De reiziger die van Narbonne naar Gerona trok, passeerde altijd de Col de Panissars tussen het Franse Le Perthus en het Spaanse La Jonquera. Daar markeerde het zegemonument van Pompeius (Tropaeum Pompeii) de overgang van de Via Domitia naar de Via Augusta die de reiziger tot in Gades in het uiterste zuiden van Spanje voerde. Strabo vertelt hierover dat “de plek waar het zegemonument van Pompeius staat de grens vormt tussen Iberia en Celtica. Van daar naar Narbonne is het 63 mijl”.
Dankzij de teksten van antieke auteurs waaronder Sallustius, Strabo, Plinius de Oudere en Dio Cassius was het bekend dat Pompeius in 71 voor Christus een imposante zegemonument liet oprichten op de grens van Gallië en Hispania. De archeologen hebben het een tijdje moeten zoeken. Het moest bij de zegerijke terugkeer van zijn campagnes herdenken tegen Sertorius en Perpenna, die in opstand waren gekomen tegen de Romeinse Senaat, en hun Iberische bondgenoten. Tijdens de 2de eeuw voor Christus koloniseerde het Romeinse Rijk het Iberisch schiereiland.
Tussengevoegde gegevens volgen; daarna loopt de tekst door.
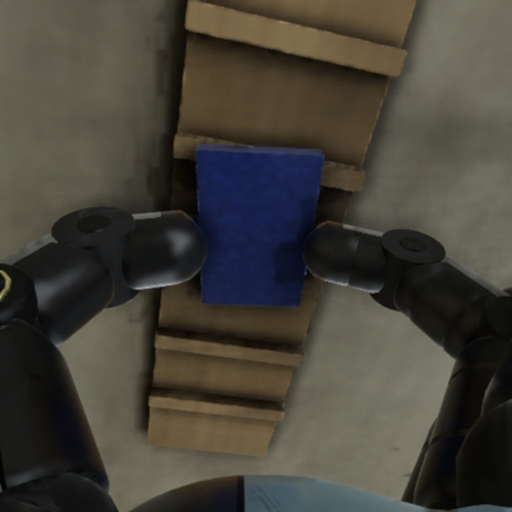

De Iberiërs die daar woonden, vochten om hun onafhankelijkheid te behouden, maar de macht van Rome was de sterkste. Het Iberisch schiereiland werd een Romeinse provincie. In 83 voor Christus was Quintus Sertorius er gouverneur (legatus pro praetore). Hij kwam echter in opstand tegen het machtige Rome. Pompeius kreeg een mandaat van de Senaat om tegen Sertorius op te rukken en Hispania te heroveren. Zo gebeurde het. Na een lange oorlog werd Sertorius door een van zijn eigen officieren vermoord. De stammen werden definitief verslagen. Om deze overwinning te herdenken, liet Pompeius dus dit zege monument bouwen waarop de namen van de ingenomen steden waren gegraveerd. Volgens Cassius Dio passeerde Julius Caesar in 49 voor Christus op die plaats. Hij respecteerde het grandioze monument van zijn rivaal en stelde zich tevreden met het oprichten van een eenvoudig altaar dat hij wellicht wijdde aan Venus. Er zijn echter geen aanwijzing die dit altaar met zekerheid laten lokaliseren.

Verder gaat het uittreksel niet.